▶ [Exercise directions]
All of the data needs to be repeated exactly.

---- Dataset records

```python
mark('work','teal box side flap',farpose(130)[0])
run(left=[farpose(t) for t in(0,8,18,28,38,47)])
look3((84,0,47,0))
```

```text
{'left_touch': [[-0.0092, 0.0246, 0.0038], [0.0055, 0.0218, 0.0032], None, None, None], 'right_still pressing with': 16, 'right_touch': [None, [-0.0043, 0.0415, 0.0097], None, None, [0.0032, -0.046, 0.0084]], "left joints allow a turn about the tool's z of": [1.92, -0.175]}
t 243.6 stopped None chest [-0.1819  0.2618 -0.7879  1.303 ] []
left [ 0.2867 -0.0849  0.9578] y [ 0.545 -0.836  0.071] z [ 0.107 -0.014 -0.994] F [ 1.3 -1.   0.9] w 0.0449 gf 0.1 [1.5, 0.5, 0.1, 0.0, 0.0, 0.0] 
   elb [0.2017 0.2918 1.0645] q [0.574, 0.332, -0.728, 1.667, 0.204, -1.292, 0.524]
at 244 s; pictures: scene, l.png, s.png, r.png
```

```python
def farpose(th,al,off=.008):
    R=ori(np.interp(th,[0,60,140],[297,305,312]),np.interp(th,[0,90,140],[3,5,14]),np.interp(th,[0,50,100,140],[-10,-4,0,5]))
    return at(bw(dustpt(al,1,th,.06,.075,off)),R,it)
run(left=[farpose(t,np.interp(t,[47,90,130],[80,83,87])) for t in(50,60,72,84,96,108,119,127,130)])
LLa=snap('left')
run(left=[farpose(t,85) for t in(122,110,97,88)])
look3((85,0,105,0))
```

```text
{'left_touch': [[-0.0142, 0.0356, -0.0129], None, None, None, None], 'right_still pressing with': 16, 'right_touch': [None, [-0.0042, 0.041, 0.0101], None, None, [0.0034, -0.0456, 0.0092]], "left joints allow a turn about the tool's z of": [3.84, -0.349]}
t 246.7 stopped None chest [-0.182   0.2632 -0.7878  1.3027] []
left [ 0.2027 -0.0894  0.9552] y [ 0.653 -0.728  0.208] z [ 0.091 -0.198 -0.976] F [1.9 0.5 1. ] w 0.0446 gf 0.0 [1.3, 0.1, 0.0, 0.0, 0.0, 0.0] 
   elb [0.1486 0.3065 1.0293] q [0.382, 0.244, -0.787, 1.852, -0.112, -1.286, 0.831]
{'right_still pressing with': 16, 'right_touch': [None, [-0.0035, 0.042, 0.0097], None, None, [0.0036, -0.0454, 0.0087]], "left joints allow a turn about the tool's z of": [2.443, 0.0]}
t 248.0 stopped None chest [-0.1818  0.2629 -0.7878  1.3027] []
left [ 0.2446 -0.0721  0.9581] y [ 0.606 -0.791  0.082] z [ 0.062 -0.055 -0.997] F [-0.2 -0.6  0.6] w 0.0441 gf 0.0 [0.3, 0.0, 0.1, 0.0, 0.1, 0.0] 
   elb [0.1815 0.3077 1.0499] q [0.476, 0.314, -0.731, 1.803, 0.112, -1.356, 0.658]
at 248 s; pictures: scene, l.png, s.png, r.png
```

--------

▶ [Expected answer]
```python
mark('work','teal box side flap',farpose(130)[0])
run(left=[farpose(t) for t in(0,8,18,28,38,47)])
look3((84,0,47,0))
```

```text
{'left_touch': [[-0.0092, 0.0246, 0.0038], [0.0055, 0.0218, 0.0032], None, None, None], 'right_still pressing with': 16, 'right_touch': [None, [-0.0043, 0.0415, 0.0097], None, None, [0.0032, -0.046, 0.0084]], "left joints allow a turn about the tool's z of": [1.92, -0.175]}
t 243.6 stopped None chest [-0.1819  0.2618 -0.7879  1.303 ] []
left [ 0.2867 -0.0849  0.9578] y [ 0.545 -0.836  0.071] z [ 0.107 -0.014 -0.994] F [ 1.3 -1.   0.9] w 0.0449 gf 0.1 [1.5, 0.5, 0.1, 0.0, 0.0, 0.0] 
   elb [0.2017 0.2918 1.0645] q [0.574, 0.332, -0.728, 1.667, 0.204, -1.292, 0.524]
at 244 s; pictures: scene, l.png, s.png, r.png
```

```python
def farpose(th,al,off=.008):
    R=ori(np.interp(th,[0,60,140],[297,305,312]),np.interp(th,[0,90,140],[3,5,14]),np.interp(th,[0,50,100,140],[-10,-4,0,5]))
    return at(bw(dustpt(al,1,th,.06,.075,off)),R,it)
run(left=[farpose(t,np.interp(t,[47,90,130],[80,83,87])) for t in(50,60,72,84,96,108,119,127,130)])
LLa=snap('left')
run(left=[farpose(t,85) for t in(122,110,97,88)])
look3((85,0,105,0))
```

```text
{'left_touch': [[-0.0142, 0.0356, -0.0129], None, None, None, None], 'right_still pressing with': 16, 'right_touch': [None, [-0.0042, 0.041, 0.0101], None, None, [0.0034, -0.0456, 0.0092]], "left joints allow a turn about the tool's z of": [3.84, -0.349]}
t 246.7 stopped None chest [-0.182   0.2632 -0.7878  1.3027] []
left [ 0.2027 -0.0894  0.9552] y [ 0.653 -0.728  0.208] z [ 0.091 -0.198 -0.976] F [1.9 0.5 1. ] w 0.0446 gf 0.0 [1.3, 0.1, 0.0, 0.0, 0.0, 0.0] 
   elb [0.1486 0.3065 1.0293] q [0.382, 0.244, -0.787, 1.852, -0.112, -1.286, 0.831]
{'right_still pressing with': 16, 'right_touch': [None, [-0.0035, 0.042, 0.0097], None, None, [0.0036, -0.0454, 0.0087]], "left joints allow a turn about the tool's z of": [2.443, 0.0]}
t 248.0 stopped None chest [-0.1818  0.2629 -0.7878  1.3027] []
left [ 0.2446 -0.0721  0.9581] y [ 0.606 -0.791  0.082] z [ 0.062 -0.055 -0.997] F [-0.2 -0.6  0.6] w 0.0441 gf 0.0 [0.3, 0.0, 0.1, 0.0, 0.1, 0.0] 
   elb [0.1815 0.3077 1.0499] q [0.476, 0.314, -0.731, 1.803, 0.112, -1.356, 0.658]
at 248 s; pictures: scene, l.png, s.png, r.png
```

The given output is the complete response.